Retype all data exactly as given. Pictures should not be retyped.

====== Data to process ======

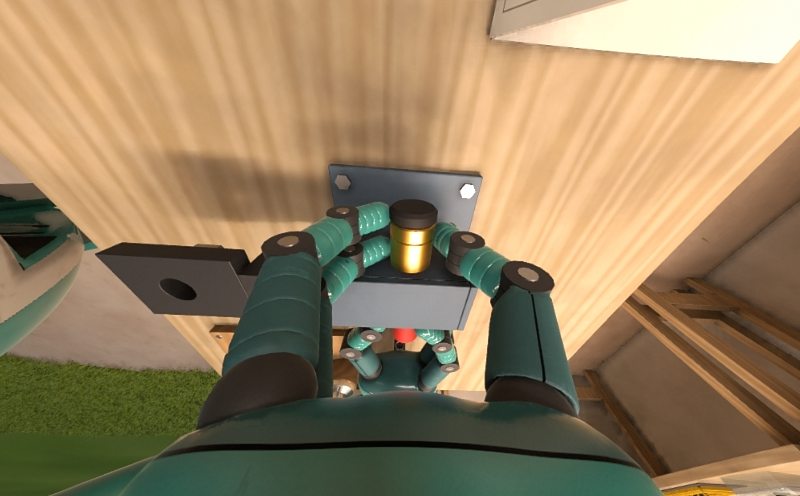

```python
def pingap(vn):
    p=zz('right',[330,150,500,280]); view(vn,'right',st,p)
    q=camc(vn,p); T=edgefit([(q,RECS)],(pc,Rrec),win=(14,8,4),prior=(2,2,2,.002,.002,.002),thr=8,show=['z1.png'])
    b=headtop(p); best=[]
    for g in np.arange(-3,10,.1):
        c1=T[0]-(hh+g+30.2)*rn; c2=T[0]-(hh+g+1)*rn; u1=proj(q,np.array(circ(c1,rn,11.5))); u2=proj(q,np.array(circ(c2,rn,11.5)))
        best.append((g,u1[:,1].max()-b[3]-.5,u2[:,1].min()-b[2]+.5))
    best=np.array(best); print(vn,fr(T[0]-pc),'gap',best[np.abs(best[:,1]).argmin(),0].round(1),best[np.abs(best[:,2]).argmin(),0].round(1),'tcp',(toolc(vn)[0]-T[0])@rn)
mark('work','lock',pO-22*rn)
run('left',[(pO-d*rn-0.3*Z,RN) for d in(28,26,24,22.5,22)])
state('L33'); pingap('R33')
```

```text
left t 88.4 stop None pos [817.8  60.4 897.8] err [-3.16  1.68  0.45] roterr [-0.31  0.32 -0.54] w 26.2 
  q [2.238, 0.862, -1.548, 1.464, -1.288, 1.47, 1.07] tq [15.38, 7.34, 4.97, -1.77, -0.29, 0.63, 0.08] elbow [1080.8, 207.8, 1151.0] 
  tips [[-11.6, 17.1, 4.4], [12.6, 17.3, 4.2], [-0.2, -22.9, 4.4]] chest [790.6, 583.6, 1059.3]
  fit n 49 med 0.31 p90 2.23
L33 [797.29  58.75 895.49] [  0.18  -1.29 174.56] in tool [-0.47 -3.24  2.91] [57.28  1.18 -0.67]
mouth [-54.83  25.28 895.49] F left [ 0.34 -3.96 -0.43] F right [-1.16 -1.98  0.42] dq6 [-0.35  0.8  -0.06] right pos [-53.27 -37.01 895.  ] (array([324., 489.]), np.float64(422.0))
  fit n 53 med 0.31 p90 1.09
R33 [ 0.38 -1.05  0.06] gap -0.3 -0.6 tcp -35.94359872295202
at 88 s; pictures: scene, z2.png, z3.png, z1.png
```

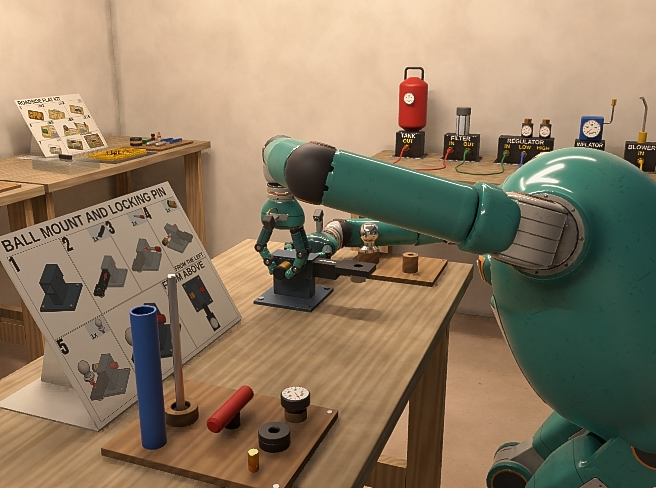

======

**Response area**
```python
def pingap(vn):
    p=zz('right',[330,150,500,280]); view(vn,'right',st,p)
    q=camc(vn,p); T=edgefit([(q,RECS)],(pc,Rrec),win=(14,8,4),prior=(2,2,2,.002,.002,.002),thr=8,show=['z1.png'])
    b=headtop(p); best=[]
    for g in np.arange(-3,10,.1):
        c1=T[0]-(hh+g+30.2)*rn; c2=T[0]-(hh+g+1)*rn; u1=proj(q,np.array(circ(c1,rn,11.5))); u2=proj(q,np.array(circ(c2,rn,11.5)))
        best.append((g,u1[:,1].max()-b[3]-.5,u2[:,1].min()-b[2]+.5))
    best=np.array(best); print(vn,fr(T[0]-pc),'gap',best[np.abs(best[:,1]).argmin(),0].round(1),best[np.abs(best[:,2]).argmin(),0].round(1),'tcp',(toolc(vn)[0]-T[0])@rn)
mark('work','lock',pO-22*rn)
run('left',[(pO-d*rn-0.3*Z,RN) for d in(28,26,24,22.5,22)])
state('L33'); pingap('R33')
```

```text
left t 88.4 stop None pos [817.8  60.4 897.8] err [-3.16  1.68  0.45] roterr [-0.31  0.32 -0.54] w 26.2 
  q [2.238, 0.862, -1.548, 1.464, -1.288, 1.47, 1.07] tq [15.38, 7.34, 4.97, -1.77, -0.29, 0.63, 0.08] elbow [1080.8, 207.8, 1151.0] 
  tips [[-11.6, 17.1, 4.4], [12.6, 17.3, 4.2], [-0.2, -22.9, 4.4]] chest [790.6, 583.6, 1059.3]
  fit n 49 med 0.31 p90 2.23
L33 [797.29  58.75 895.49] [  0.18  -1.29 174.56] in tool [-0.47 -3.24  2.91] [57.28  1.18 -0.67]
mouth [-54.83  25.28 895.49] F left [ 0.34 -3.96 -0.43] F right [-1.16 -1.98  0.42] dq6 [-0.35  0.8  -0.06] right pos [-53.27 -37.01 895.  ] (array([324., 489.]), np.float64(422.0))
  fit n 53 med 0.31 p90 1.09
R33 [ 0.38 -1.05  0.06] gap -0.3 -0.6 tcp -35.94359872295202
at 88 s; pictures: scene, z2.png, z3.png, z1.png
```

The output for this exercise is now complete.